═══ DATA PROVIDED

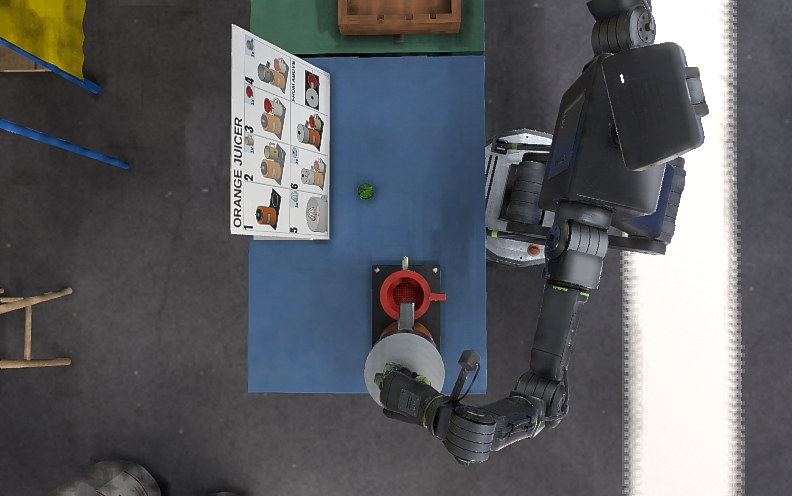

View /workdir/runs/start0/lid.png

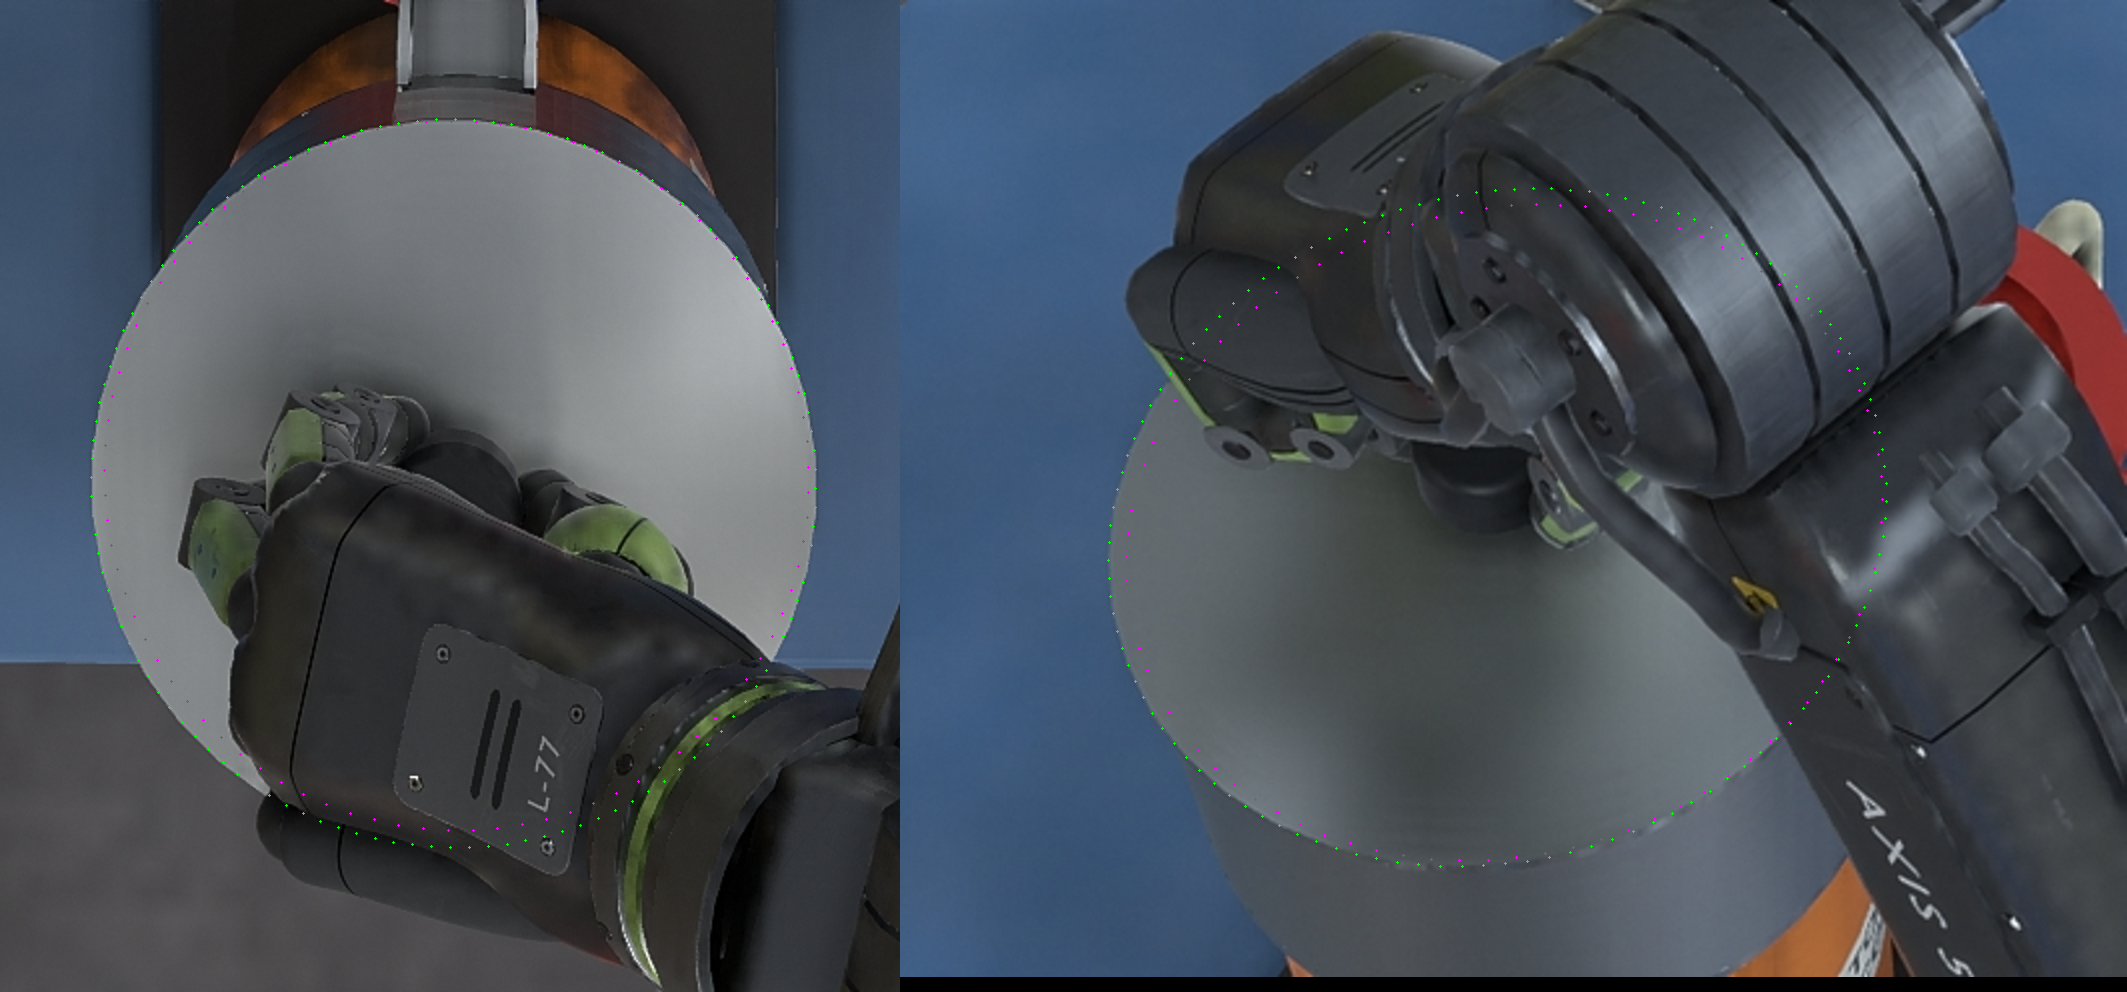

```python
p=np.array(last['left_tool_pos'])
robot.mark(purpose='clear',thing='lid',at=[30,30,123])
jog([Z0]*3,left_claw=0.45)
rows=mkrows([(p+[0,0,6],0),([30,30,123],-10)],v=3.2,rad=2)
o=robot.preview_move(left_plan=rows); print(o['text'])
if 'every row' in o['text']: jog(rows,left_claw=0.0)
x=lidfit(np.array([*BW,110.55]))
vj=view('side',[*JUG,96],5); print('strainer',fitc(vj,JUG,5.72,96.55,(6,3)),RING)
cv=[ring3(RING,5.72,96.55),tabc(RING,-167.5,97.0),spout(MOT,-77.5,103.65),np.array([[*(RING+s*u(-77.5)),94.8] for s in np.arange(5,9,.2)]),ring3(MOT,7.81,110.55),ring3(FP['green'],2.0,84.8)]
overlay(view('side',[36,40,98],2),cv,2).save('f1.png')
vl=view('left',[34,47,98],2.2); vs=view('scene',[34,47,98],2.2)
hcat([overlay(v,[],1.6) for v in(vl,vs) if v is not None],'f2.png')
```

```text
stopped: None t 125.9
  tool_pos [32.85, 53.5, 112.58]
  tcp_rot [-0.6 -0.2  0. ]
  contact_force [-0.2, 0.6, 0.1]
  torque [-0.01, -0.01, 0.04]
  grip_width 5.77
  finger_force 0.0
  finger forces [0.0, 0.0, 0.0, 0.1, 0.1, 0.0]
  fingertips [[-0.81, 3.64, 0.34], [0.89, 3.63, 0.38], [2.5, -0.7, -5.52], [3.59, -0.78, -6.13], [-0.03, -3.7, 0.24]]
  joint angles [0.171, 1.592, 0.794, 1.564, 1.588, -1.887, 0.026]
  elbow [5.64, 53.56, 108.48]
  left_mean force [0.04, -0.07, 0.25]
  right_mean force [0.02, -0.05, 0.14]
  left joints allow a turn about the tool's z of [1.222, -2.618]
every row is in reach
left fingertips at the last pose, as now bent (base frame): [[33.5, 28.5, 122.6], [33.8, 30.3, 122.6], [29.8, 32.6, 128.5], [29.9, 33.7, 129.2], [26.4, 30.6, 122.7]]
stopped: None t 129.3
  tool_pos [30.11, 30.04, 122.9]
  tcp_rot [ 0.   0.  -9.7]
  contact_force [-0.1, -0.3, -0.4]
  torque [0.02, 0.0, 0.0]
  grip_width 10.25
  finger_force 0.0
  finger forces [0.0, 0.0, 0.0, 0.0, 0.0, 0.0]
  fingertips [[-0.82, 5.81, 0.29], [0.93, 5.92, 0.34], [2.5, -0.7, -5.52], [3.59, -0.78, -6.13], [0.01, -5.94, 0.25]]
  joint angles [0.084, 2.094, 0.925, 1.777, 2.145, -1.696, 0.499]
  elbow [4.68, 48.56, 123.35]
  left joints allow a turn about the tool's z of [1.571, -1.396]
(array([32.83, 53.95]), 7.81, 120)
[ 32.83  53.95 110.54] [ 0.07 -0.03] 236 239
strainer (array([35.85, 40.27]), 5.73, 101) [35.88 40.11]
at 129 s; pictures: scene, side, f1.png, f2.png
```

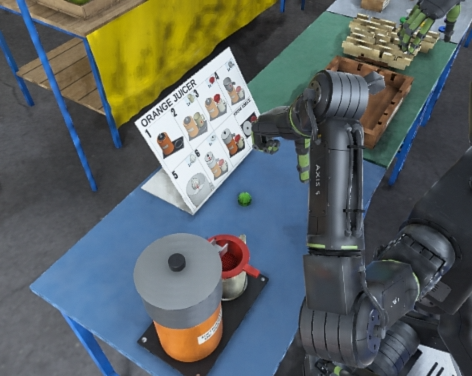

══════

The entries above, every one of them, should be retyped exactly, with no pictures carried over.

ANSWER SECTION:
View /workdir/runs/start0/lid.png


```python
p=np.array(last['left_tool_pos'])
robot.mark(purpose='clear',thing='lid',at=[30,30,123])
jog([Z0]*3,left_claw=0.45)
rows=mkrows([(p+[0,0,6],0),([30,30,123],-10)],v=3.2,rad=2)
o=robot.preview_move(left_plan=rows); print(o['text'])
if 'every row' in o['text']: jog(rows,left_claw=0.0)
x=lidfit(np.array([*BW,110.55]))
vj=view('side',[*JUG,96],5); print('strainer',fitc(vj,JUG,5.72,96.55,(6,3)),RING)
cv=[ring3(RING,5.72,96.55),tabc(RING,-167.5,97.0),spout(MOT,-77.5,103.65),np.array([[*(RING+s*u(-77.5)),94.8] for s in np.arange(5,9,.2)]),ring3(MOT,7.81,110.55),ring3(FP['green'],2.0,84.8)]
overlay(view('side',[36,40,98],2),cv,2).save('f1.png')
vl=view('left',[34,47,98],2.2); vs=view('scene',[34,47,98],2.2)
hcat([overlay(v,[],1.6) for v in(vl,vs) if v is not None],'f2.png')
```

```text
stopped: None t 125.9
  tool_pos [32.85, 53.5, 112.58]
  tcp_rot [-0.6 -0.2  0. ]
  contact_force [-0.2, 0.6, 0.1]
  torque [-0.01, -0.01, 0.04]
  grip_width 5.77
  finger_force 0.0
  finger forces [0.0, 0.0, 0.0, 0.1, 0.1, 0.0]
  fingertips [[-0.81, 3.64, 0.34], [0.89, 3.63, 0.38], [2.5, -0.7, -5.52], [3.59, -0.78, -6.13], [-0.03, -3.7, 0.24]]
  joint angles [0.171, 1.592, 0.794, 1.564, 1.588, -1.887, 0.026]
  elbow [5.64, 53.56, 108.48]
  left_mean force [0.04, -0.07, 0.25]
  right_mean force [0.02, -0.05, 0.14]
  left joints allow a turn about the tool's z of [1.222, -2.618]
every row is in reach
left fingertips at the last pose, as now bent (base frame): [[33.5, 28.5, 122.6], [33.8, 30.3, 122.6], [29.8, 32.6, 128.5], [29.9, 33.7, 129.2], [26.4, 30.6, 122.7]]
stopped: None t 129.3
  tool_pos [30.11, 30.04, 122.9]
  tcp_rot [ 0.   0.  -9.7]
  contact_force [-0.1, -0.3, -0.4]
  torque [0.02, 0.0, 0.0]
  grip_width 10.25
  finger_force 0.0
  finger forces [0.0, 0.0, 0.0, 0.0, 0.0, 0.0]
  fingertips [[-0.82, 5.81, 0.29], [0.93, 5.92, 0.34], [2.5, -0.7, -5.52], [3.59, -0.78, -6.13], [0.01, -5.94, 0.25]]
  joint angles [0.084, 2.094, 0.925, 1.777, 2.145, -1.696, 0.499]
  elbow [4.68, 48.56, 123.35]
  left joints allow a turn about the tool's z of [1.571, -1.396]
(array([32.83, 53.95]), 7.81, 120)
[ 32.83  53.95 110.54] [ 0.07 -0.03] 236 239
strainer (array([35.85, 40.27]), 5.73, 101) [35.88 40.11]
at 129 s; pictures: scene, side, f1.png, f2.png
```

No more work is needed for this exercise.